- Carlisle Location within the state of Texas Carlisle Carlisle (the United States)
- Coordinates: 30°52′26″N 95°12′25″W﻿ / ﻿30.87389°N 95.20694°W
- Country: United States
- State: Texas
- County: Trinity
- Elevation: 191 ft (58 m)

Population (2000)
- • Total: 68
- Time zone: UTC-6 (Central (CST))
- • Summer (DST): UTC-5 (CDT)

= Carlisle, Texas =

Carlisle is an unincorporated community in Trinity County, Texas, United States. Its population is 68 as of 2000. It is located within the Huntsville, Texas micropolitan area.

==History==
The area in what is known as Carlisle today was first settled during the Civil War but did not become an actual community until the late 19th century. The community was named after John Carlisle who established mills in the Carlisle and Carmona areas.

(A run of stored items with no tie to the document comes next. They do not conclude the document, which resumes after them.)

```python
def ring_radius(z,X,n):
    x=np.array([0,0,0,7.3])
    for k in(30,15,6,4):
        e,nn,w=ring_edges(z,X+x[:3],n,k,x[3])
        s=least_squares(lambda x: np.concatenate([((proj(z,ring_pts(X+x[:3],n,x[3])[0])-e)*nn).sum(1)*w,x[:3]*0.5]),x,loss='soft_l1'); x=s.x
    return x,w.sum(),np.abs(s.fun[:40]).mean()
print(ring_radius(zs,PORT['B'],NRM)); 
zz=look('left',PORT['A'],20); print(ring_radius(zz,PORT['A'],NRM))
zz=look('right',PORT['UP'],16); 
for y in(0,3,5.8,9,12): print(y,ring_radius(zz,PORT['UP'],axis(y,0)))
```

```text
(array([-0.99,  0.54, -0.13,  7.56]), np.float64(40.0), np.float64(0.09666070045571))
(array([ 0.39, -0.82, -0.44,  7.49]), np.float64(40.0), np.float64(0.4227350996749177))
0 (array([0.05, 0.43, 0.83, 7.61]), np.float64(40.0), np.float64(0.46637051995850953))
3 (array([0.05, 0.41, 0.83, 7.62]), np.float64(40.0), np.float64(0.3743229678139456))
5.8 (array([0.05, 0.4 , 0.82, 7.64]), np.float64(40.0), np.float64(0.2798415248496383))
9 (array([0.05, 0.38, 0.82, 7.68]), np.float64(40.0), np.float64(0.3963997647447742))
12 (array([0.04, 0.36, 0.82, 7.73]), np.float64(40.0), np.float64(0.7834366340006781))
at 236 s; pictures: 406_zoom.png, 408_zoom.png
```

The community became a stop on the Beaumont and Great Northern Railway when a track was built through the area around 1900. A post office was established in 1906 and discontinued in 1955. The population went down from 100 in the early 1930s, to 95 in 1990, then to 68 in 2000.

==Geography==
Carlisle is located on Farm to Market Road 356, 14 mi southwest of Groveton in southwestern Trinity County.

==Education==
Carlisle is served by the Groveton Independent School District.

==Notable person==
Ernestine Glossbrenner, teacher and politician, grew up in Carlisle.